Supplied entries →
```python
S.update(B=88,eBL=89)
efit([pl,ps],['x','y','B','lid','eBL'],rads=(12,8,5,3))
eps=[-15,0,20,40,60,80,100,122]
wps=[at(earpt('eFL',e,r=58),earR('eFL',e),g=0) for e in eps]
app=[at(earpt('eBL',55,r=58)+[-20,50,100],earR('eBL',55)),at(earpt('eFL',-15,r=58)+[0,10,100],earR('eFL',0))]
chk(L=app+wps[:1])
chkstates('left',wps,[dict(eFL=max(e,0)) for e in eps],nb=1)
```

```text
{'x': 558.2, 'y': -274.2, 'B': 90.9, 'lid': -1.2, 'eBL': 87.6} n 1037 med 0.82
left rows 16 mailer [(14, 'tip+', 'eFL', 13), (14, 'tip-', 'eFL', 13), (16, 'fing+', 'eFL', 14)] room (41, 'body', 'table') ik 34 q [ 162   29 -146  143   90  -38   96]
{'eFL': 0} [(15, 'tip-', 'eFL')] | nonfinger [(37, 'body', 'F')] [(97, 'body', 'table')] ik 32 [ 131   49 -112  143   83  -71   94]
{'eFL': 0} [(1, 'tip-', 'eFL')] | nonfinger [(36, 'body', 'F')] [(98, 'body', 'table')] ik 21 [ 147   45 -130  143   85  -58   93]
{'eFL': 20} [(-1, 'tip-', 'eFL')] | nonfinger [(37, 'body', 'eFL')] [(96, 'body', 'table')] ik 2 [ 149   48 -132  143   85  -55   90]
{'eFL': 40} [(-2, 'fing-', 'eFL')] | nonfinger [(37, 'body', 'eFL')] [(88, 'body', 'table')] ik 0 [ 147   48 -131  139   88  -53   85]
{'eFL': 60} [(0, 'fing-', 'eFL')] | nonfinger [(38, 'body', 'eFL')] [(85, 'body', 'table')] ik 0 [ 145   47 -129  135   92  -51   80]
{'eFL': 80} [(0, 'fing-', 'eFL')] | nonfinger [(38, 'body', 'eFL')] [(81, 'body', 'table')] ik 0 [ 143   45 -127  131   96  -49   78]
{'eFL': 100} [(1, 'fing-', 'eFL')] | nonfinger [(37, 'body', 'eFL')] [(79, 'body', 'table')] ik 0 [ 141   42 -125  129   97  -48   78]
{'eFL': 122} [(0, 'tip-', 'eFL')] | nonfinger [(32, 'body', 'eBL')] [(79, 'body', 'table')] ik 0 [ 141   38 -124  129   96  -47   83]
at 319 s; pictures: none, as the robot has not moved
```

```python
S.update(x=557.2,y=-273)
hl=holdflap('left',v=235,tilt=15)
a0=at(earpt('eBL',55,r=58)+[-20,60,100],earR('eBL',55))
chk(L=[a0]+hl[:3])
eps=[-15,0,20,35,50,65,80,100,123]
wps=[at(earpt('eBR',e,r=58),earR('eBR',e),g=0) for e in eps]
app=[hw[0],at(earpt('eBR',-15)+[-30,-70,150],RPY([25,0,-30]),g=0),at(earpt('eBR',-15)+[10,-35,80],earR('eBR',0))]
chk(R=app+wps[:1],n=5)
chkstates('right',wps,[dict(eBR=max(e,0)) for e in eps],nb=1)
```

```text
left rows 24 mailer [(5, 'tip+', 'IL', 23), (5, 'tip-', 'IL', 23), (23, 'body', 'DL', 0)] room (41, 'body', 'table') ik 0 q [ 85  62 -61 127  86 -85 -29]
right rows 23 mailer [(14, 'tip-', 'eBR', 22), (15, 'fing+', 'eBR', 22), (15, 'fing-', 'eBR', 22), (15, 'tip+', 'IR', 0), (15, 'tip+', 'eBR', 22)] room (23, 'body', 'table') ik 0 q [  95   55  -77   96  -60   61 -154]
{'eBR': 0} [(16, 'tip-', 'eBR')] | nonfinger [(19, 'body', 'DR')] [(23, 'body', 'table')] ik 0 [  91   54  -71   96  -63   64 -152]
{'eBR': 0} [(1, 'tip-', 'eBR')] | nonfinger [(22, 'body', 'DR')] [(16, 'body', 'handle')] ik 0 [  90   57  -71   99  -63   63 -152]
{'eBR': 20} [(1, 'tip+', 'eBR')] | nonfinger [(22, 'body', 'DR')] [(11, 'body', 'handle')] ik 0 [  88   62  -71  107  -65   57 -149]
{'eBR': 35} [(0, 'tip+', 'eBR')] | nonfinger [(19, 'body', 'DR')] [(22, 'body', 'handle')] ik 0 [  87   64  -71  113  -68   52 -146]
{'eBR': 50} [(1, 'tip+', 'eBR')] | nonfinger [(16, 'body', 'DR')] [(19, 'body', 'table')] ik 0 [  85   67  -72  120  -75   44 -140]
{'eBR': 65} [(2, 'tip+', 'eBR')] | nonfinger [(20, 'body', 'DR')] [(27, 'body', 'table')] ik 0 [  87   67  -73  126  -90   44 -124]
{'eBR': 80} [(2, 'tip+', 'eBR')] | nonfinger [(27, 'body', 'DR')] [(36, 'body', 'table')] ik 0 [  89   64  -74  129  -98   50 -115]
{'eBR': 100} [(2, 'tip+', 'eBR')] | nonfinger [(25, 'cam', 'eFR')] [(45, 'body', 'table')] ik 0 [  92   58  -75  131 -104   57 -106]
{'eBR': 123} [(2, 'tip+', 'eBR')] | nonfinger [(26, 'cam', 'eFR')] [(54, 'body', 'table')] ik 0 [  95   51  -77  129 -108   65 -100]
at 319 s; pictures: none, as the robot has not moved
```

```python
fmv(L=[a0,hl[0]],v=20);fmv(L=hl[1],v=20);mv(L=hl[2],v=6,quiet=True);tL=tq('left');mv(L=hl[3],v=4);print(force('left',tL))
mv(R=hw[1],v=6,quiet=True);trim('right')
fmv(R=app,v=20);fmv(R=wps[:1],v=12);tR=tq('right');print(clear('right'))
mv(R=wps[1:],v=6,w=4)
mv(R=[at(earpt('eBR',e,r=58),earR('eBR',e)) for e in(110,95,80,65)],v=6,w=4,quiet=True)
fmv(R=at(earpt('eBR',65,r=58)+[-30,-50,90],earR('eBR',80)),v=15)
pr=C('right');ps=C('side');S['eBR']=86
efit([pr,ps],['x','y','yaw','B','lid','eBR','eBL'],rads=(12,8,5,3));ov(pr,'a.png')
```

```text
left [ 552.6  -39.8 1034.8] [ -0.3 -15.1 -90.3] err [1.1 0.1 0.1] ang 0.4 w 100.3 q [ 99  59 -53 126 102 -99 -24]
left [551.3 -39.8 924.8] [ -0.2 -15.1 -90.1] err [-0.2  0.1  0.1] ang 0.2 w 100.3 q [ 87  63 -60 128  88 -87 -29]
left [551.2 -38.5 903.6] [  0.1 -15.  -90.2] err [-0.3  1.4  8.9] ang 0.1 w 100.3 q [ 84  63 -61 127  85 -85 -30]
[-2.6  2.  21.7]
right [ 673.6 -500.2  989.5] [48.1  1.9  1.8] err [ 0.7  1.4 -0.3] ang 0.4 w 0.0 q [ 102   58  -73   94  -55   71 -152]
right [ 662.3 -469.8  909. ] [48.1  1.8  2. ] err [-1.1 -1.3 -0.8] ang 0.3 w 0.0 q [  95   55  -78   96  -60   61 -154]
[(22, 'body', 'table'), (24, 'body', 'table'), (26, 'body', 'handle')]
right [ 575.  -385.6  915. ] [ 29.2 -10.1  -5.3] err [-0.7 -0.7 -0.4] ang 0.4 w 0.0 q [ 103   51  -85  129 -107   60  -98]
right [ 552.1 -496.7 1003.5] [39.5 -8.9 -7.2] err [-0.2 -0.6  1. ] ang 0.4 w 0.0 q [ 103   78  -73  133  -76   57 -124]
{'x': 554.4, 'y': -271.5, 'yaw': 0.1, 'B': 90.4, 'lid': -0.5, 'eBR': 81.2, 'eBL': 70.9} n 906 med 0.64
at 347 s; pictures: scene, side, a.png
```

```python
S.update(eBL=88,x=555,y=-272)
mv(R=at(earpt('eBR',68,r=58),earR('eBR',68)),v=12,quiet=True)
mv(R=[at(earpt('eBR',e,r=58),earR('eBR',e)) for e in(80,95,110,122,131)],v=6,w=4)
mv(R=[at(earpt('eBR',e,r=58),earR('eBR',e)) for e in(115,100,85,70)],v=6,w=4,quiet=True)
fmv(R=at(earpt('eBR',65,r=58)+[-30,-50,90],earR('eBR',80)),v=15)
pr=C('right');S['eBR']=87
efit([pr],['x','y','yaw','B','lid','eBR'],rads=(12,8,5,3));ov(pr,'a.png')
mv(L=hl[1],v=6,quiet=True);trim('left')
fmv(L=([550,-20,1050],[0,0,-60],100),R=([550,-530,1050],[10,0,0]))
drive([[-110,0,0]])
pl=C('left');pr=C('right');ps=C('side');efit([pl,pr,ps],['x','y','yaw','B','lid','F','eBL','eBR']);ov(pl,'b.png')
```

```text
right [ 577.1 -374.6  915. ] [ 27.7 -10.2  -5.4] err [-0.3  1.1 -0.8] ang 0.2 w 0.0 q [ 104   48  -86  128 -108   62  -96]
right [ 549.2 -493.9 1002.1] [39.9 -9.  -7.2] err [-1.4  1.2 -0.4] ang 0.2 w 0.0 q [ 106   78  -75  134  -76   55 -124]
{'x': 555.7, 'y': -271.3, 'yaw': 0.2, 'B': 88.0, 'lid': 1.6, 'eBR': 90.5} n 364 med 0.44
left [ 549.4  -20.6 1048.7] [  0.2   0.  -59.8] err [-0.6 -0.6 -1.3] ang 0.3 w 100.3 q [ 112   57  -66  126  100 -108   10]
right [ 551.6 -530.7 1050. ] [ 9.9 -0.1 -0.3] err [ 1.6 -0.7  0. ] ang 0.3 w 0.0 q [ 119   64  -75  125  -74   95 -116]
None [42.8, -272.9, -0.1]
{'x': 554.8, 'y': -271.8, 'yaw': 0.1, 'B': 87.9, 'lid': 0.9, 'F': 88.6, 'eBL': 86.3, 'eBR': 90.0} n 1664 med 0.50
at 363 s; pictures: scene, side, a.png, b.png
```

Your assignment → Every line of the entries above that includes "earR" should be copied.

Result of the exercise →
wps=[at(earpt('eFL',e,r=58),earR('eFL',e),g=0) for e in eps]
app=[at(earpt('eBL',55,r=58)+[-20,50,100],earR('eBL',55)),at(earpt('eFL',-15,r=58)+[0,10,100],earR('eFL',0))]
a0=at(earpt('eBL',55,r=58)+[-20,60,100],earR('eBL',55))
wps=[at(earpt('eBR',e,r=58),earR('eBR',e),g=0) for e in eps]
app=[hw[0],at(earpt('eBR',-15)+[-30,-70,150],RPY([25,0,-30]),g=0),at(earpt('eBR',-15)+[10,-35,80],earR('eBR',0))]
mv(R=[at(earpt('eBR',e,r=58),earR('eBR',e)) for e in(110,95,80,65)],v=6,w=4,quiet=True)
fmv(R=at(earpt('eBR',65,r=58)+[-30,-50,90],earR('eBR',80)),v=15)
mv(R=at(earpt('eBR',68,r=58),earR('eBR',68)),v=12,quiet=True)
mv(R=[at(earpt('eBR',e,r=58),earR('eBR',e)) for e in(80,95,110,122,131)],v=6,w=4)
mv(R=[at(earpt('eBR',e,r=58),earR('eBR',e)) for e in(115,100,85,70)],v=6,w=4,quiet=True)
fmv(R=at(earpt('eBR',65,r=58)+[-30,-50,90],earR('eBR',80)),v=15)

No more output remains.